La Commission africaine doit tenir une posture offensive face aux États qui violent les droits humains

La FIDH appelle la Commission africaine des droits de l’Homme et des peuples (CADHP), réunie en sa 50ème session ordinaire à Banjul, (Gambie) depuis le 24 octobre, à adopter 5 résolutions condamnant les violations des droits de l’Homme commises par les États parties à la Charte africaine.

Depuis plusieurs sessions, la CADHP est peu encline à adopter des résolutions pays par crainte des protestations des États membres à l’occasion de l’examen de son rapport lors des sommets de l’Union africaine.

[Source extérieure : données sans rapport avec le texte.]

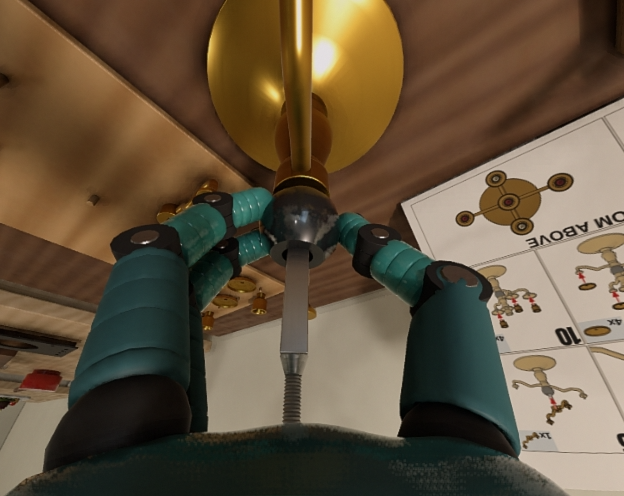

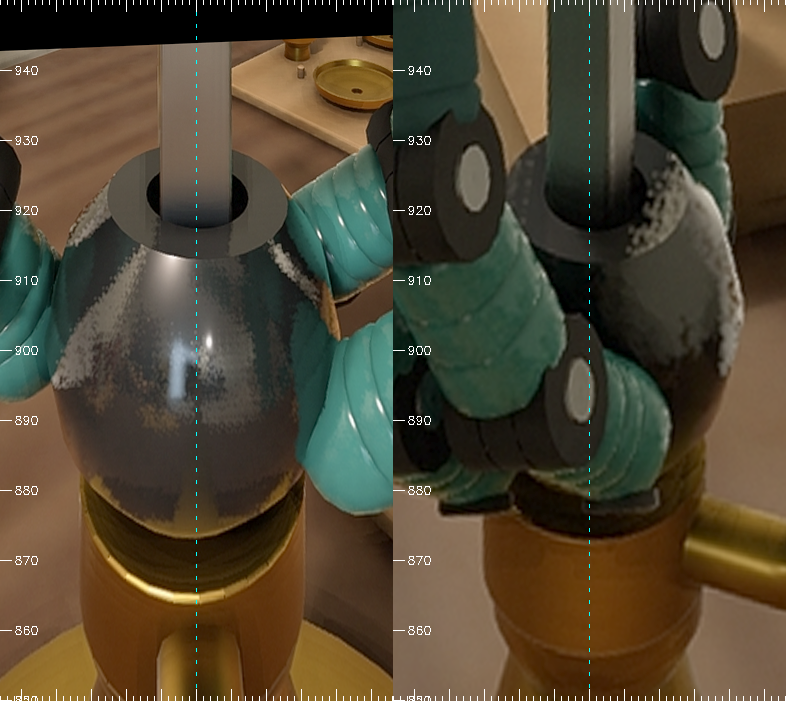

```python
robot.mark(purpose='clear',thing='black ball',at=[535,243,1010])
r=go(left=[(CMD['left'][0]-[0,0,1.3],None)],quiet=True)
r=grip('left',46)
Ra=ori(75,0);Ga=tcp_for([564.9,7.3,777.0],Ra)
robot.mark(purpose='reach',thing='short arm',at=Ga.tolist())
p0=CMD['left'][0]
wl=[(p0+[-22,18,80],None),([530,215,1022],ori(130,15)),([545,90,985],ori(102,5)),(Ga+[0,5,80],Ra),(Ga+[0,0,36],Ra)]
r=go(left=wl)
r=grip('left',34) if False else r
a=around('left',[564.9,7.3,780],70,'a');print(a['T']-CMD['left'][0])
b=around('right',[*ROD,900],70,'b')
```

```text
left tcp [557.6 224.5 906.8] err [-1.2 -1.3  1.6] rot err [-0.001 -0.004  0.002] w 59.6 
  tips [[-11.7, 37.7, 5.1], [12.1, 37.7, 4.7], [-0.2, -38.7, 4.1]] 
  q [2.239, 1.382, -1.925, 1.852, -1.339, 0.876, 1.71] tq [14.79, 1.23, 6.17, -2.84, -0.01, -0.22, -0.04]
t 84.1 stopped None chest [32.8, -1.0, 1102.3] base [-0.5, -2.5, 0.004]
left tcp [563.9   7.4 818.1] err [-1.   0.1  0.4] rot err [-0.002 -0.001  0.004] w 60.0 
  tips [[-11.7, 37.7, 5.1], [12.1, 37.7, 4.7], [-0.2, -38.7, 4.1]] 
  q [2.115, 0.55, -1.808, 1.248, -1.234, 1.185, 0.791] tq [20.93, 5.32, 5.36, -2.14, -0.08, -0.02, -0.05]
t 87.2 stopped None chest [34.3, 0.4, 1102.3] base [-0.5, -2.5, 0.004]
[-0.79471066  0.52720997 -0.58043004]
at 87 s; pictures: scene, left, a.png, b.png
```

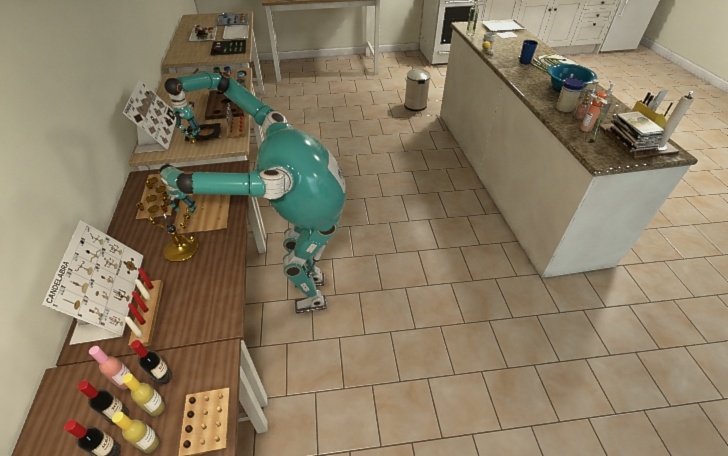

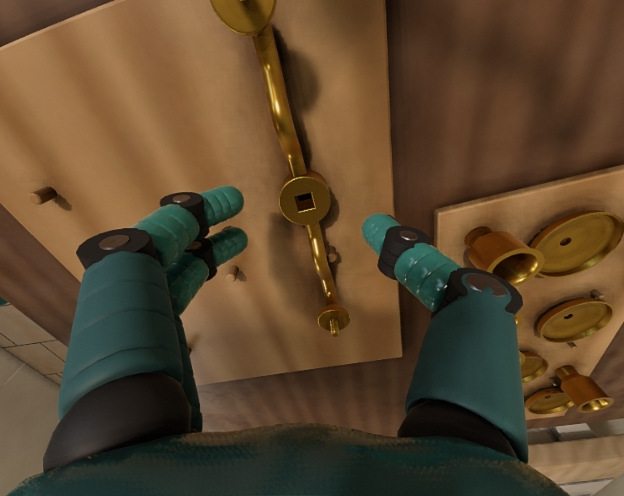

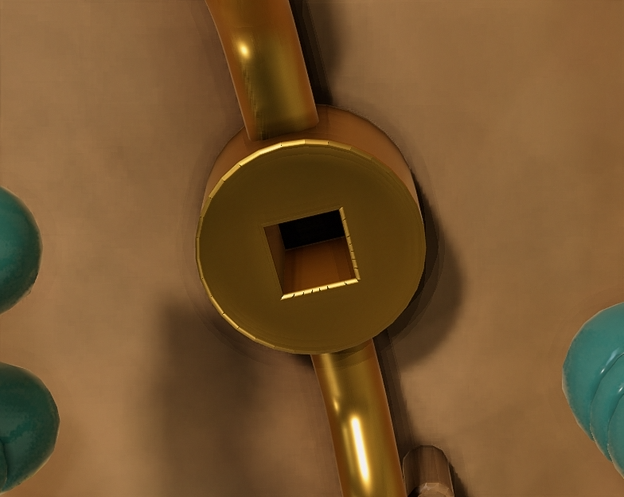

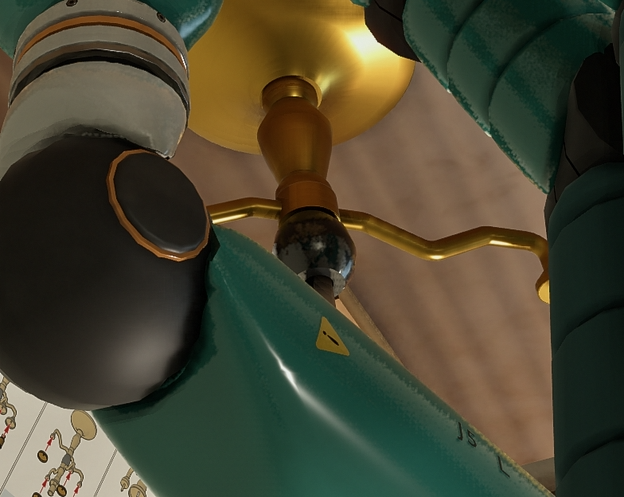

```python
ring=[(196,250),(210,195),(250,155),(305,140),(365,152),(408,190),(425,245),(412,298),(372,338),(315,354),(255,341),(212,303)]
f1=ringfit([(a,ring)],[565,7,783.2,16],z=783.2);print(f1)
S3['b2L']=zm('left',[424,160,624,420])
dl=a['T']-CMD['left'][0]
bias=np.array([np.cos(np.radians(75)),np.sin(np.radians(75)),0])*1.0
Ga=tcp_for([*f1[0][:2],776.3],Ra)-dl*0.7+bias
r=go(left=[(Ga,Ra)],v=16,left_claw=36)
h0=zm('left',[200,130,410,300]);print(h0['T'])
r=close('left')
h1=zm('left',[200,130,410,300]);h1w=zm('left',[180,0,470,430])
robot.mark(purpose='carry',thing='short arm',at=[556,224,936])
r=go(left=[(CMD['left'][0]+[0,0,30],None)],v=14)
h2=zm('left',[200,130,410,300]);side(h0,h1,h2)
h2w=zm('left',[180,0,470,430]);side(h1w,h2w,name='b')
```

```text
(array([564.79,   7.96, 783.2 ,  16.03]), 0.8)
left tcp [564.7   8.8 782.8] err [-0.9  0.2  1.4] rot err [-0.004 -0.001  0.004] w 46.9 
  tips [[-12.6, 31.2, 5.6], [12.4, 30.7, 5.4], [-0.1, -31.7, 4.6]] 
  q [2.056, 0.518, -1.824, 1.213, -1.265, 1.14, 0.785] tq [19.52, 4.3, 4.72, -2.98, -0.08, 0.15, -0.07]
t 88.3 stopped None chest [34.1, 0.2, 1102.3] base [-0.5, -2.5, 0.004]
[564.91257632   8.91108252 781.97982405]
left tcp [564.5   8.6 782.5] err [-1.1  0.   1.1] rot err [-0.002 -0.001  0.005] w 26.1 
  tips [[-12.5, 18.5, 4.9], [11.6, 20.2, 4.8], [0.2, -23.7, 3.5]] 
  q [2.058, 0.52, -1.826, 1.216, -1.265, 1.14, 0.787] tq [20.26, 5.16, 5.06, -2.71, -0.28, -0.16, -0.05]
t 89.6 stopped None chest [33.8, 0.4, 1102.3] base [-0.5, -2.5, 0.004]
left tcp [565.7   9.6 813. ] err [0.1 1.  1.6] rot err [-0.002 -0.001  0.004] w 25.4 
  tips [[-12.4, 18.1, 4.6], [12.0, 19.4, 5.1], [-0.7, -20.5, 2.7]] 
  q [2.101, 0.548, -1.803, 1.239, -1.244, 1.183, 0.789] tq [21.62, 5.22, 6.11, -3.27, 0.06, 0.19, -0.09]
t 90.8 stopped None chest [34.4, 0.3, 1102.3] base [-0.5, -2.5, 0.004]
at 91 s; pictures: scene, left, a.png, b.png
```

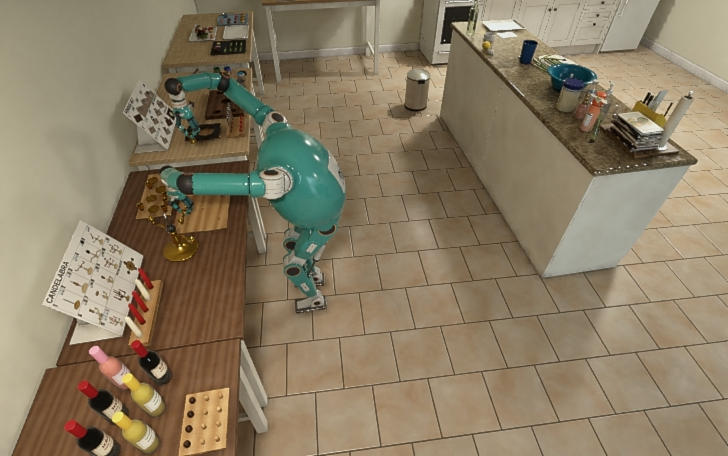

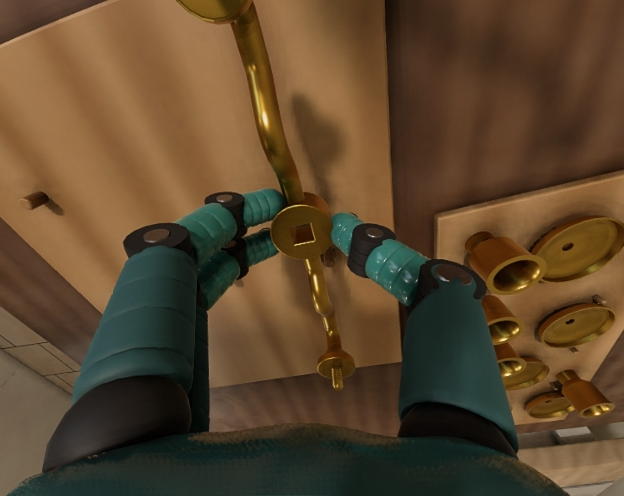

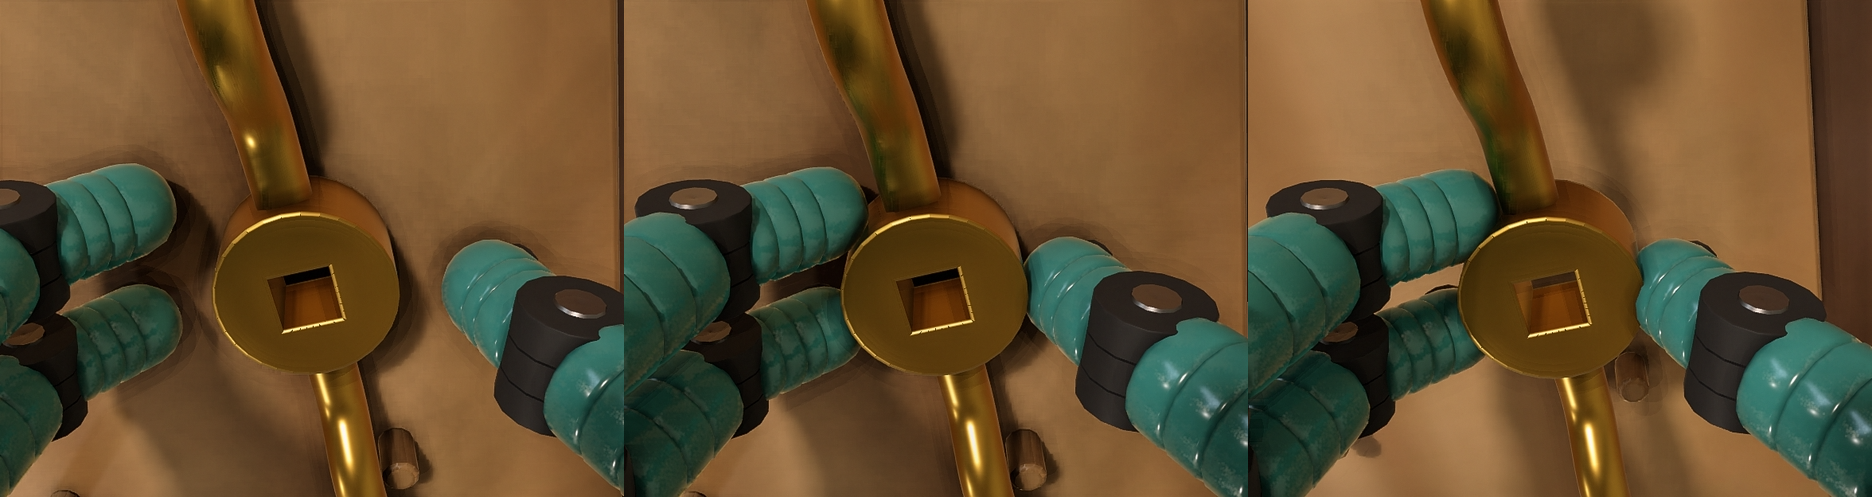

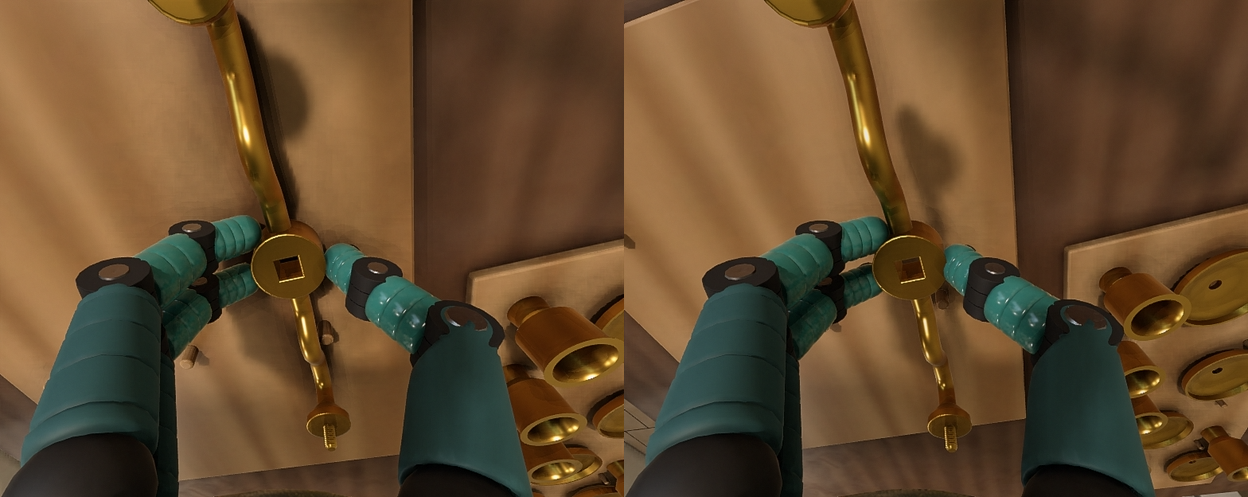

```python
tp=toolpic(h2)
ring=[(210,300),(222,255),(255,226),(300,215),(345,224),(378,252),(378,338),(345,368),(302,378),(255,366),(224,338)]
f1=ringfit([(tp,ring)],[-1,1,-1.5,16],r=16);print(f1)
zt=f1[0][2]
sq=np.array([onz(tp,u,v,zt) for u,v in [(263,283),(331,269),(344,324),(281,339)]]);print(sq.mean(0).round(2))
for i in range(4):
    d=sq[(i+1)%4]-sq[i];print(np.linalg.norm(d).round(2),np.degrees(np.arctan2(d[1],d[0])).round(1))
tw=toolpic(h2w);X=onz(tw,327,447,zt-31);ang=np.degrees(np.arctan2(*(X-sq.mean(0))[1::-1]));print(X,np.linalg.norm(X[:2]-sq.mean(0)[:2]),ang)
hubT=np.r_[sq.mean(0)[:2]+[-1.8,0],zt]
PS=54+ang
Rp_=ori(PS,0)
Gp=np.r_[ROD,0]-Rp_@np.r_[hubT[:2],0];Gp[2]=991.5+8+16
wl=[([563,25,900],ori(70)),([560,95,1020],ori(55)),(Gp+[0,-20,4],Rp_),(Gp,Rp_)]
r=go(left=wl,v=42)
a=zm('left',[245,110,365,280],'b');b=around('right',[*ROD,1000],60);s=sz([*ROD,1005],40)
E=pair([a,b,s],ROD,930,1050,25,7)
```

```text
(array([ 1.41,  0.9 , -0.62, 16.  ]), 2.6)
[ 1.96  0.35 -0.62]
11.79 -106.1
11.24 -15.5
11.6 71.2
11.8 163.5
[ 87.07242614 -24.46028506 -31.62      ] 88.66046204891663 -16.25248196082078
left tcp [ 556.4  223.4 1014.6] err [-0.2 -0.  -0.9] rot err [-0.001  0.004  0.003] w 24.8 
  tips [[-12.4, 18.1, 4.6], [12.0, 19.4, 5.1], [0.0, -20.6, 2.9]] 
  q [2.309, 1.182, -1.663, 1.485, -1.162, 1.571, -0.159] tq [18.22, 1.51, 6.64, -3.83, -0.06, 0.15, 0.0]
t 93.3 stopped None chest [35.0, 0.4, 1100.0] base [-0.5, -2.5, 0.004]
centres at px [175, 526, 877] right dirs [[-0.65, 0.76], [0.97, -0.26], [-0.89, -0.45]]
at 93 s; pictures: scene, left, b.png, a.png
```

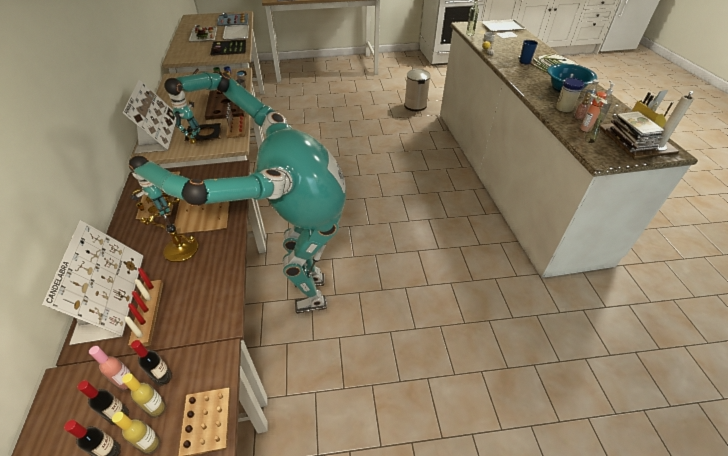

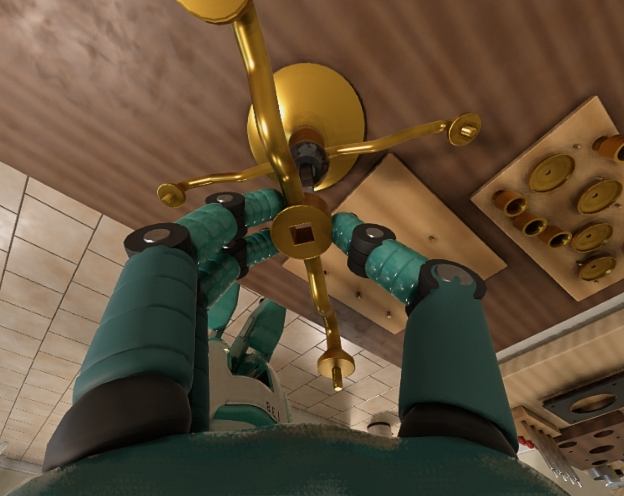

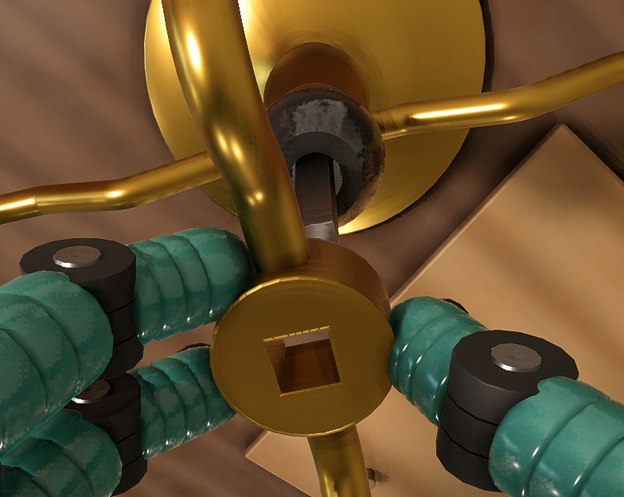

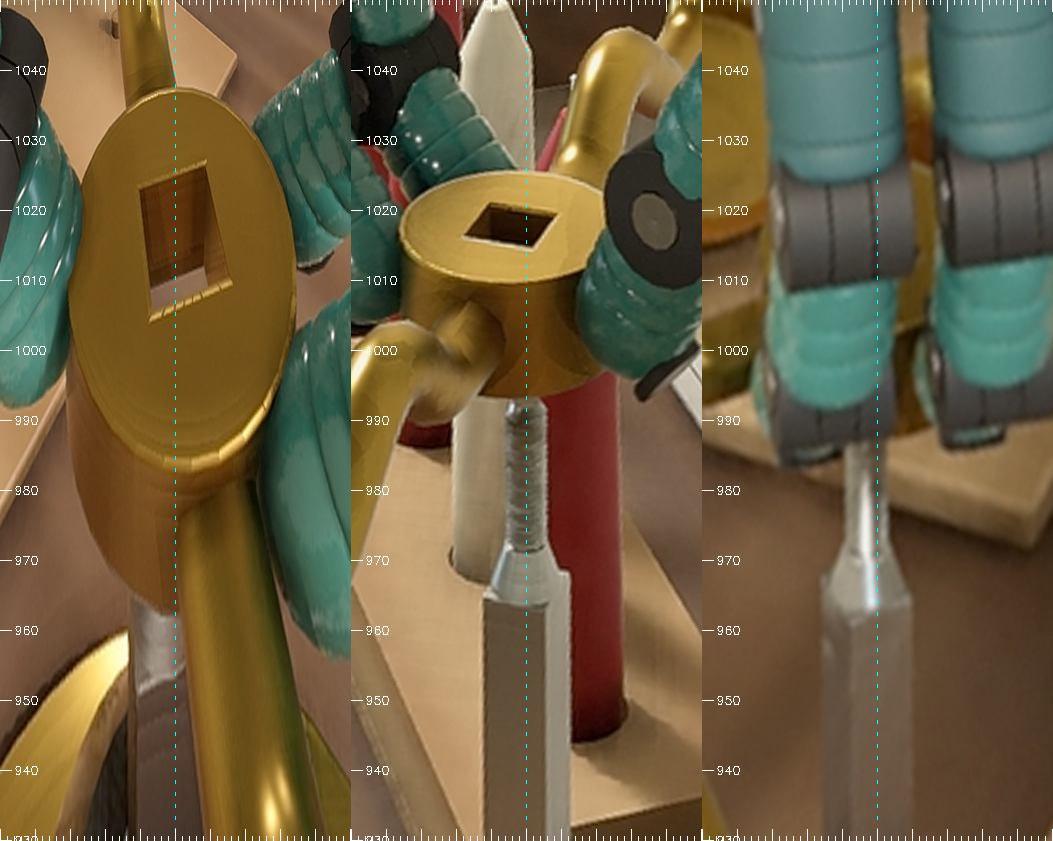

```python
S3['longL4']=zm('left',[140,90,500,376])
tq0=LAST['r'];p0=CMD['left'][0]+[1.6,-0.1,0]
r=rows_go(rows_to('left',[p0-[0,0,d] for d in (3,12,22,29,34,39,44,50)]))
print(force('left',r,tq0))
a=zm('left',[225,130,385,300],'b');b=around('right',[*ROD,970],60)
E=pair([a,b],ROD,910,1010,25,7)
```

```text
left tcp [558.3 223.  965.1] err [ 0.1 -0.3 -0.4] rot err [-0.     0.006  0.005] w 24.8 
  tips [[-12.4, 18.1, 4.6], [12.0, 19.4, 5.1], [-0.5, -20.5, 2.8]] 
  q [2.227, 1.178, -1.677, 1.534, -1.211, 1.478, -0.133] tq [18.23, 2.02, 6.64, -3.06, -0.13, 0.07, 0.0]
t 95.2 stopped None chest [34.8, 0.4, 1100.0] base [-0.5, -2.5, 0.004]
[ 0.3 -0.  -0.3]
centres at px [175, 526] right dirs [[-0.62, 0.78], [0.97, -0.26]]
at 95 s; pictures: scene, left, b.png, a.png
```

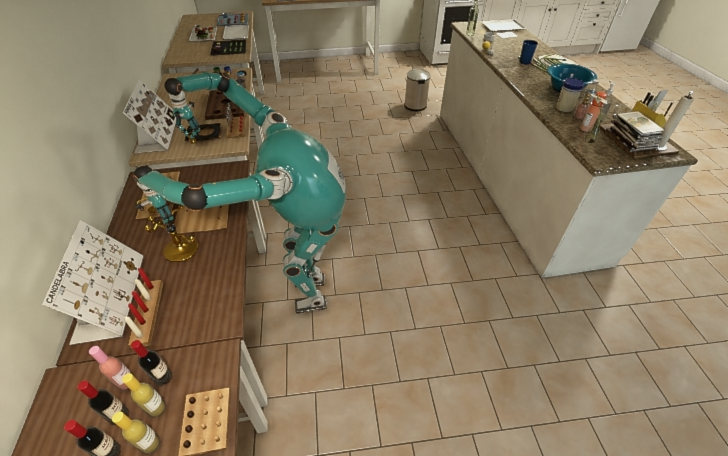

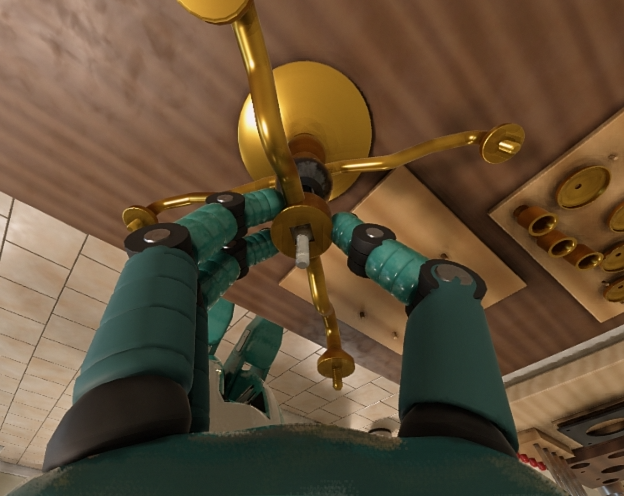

Cette position défensive trahie la confiance que lui porte certains États africains et les représentants des organisations de défense des droits de l’Homme qui lui présentent leurs préoccupations et aspirent à un soutien du mécanisme gardien des dispositions de la Charte africaine des droits de l’Homme et des peuples.

Ainsi, la FIDH et ses nombreuses organisations membres et partenaires africaines ne pourraient comprendre que la CADHP passe sous silence les graves violations des droits humains commises par les autorités soudanaises dans les régions du Sud kordofan et du Nile Bleu où des bombardements à l’aveugle tuent chaque jour des civils et où les forces armées commentent des exécutions sommaires. La FIDH appelle la Commission à adopter une résolution sur cette situation et à décider de l’envoi d’une mission de la CADHP au Soudan pour faire la lumière sur les exactions et leurs auteurs.

La FIDH, présente à Banjul avec des représentants des organisations membres des pays sus-mentionnés, appelle également la Commission a adopter des résolutions sur les situations en République démocratique du Congo (RDC) pour exiger des autorités le respect des droits de la Charte dans le contexte pré-électoral ; en Égypte pour condamner notamment les exécutions sommaires des manifestants coptes ; en Guinée pour demander aux autorités de prendre toutes les mesures nécessaires pour lutter contre l’impunité des auteurs du massacre du 28 septembre 2009 ; en Mauritanie pour dénoncer les actes discriminatoires perpétrés contre les populations négro-mauritanienne à l’occasion du recensement.

La FIDH demande en outre à la Commission de saisir l’occasion de l’examen des rapports du Burundi et du Togo pour faire sienne les recommandations présentées dans les rapports alternatifs rédigés conjointement par la FIDH et ses organisations membres dans ces pays (Note sur le Burundi et Note sur le Togo).

La FIDH appelle par ailleurs les commissaires à adopter à cette session le rapport du Groupe de travail de la CADHP sur l’abolition de la peine de mort, préalable nécessaire à l’établissement d’un futur Protocole à la Charte africaine sur l’abolition de la peine de mort en Afrique.

Enfin, la FIDH souhaite que la CADHP réponde aux attentes des organisations de la société civile en mettant en place un mécanisme de suivi de ses résolutions et communications pour assurer leur mise en œuvre effective par les États.

« Cette année, le continent africain célèbre le 30ème anniversaire de la Charte africaine des droits de l’Homme et des peuples. C’est l’occasion pour le principal organe africain de protection des droits de prendre une posture offensive face aux États qui violent impunément les droits humains », a déclaré Mabassa Fall, représentant de la FIDH auprès de l’Union africaine.